Advertisement
If you have a new account but are having problems posting or verifying your account, please email us on hello@boards.ie for help. Thanks :)
Hello all! Please ensure that you are posting a new thread or question in the appropriate forum. The Feedback forum is overwhelmed with questions that are having to be moved elsewhere. If you need help to verify your account contact hello@boards.ie

Other girls...

Options
2»

Comments

  • Registered Users Posts: 6,423 ✭✭✭tinkerbell


    Okay ... so you love your girlfriend "to bits", but you want to sleep with other people, and you are setting yourself up already, so as to get sexual experience?

    Pardon me if I'm wrong, but it sounds to me like you're just using any old excuse just so you can sleep around.

    If you loved your girlfriend, it wouldn't matter if she was more or less experienced than you. Trying to fob off sleeping with another woman as an excuse to get experience is just lame.

    To be extremely blunt about it, why can't you just practice on your girlfriend?! What's the crime in that? Practice makes perfect, after all.

    But it sounds like you are just using it as an excuse to hide something else.


  • Closed Accounts Posts: 116 ✭✭rideordie


    if you love someone you shouldn't want to fuk around..but if you do then go ahead and dump her and fuk around..easy :confused:


  • Closed Accounts Posts: 9,314 ✭✭✭Talliesin


    Thats why honesty on both parties account is key.
    True. But then it doesn't look like he's at a stage where he's considering a polyamourous or open relationship, he's just feeling insecure in what he's bringing to a monogamous one.

    So, if he can bring up that insecurity and they can deal with it great.

    If he goes straight into "I think I should sleep with someone else"? Well, take a look at the majority opinion on this thread.
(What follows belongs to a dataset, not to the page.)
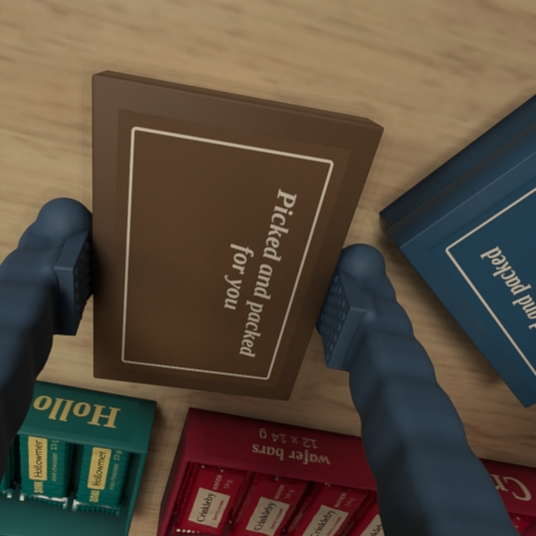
You and I may not agree with it as the only way to live ones life, but it is the relationship roadmap laid down in our society, and the odds are his partner isn't going to be okay with hearing that.

    Yeah, if monogamy isn't something that would work for him (and then, there are some people who could do monogamy and who could do another lifestyle as well, and be honestly happy either way) then he needs to be upfront about that, but I don't think that's what he's saying.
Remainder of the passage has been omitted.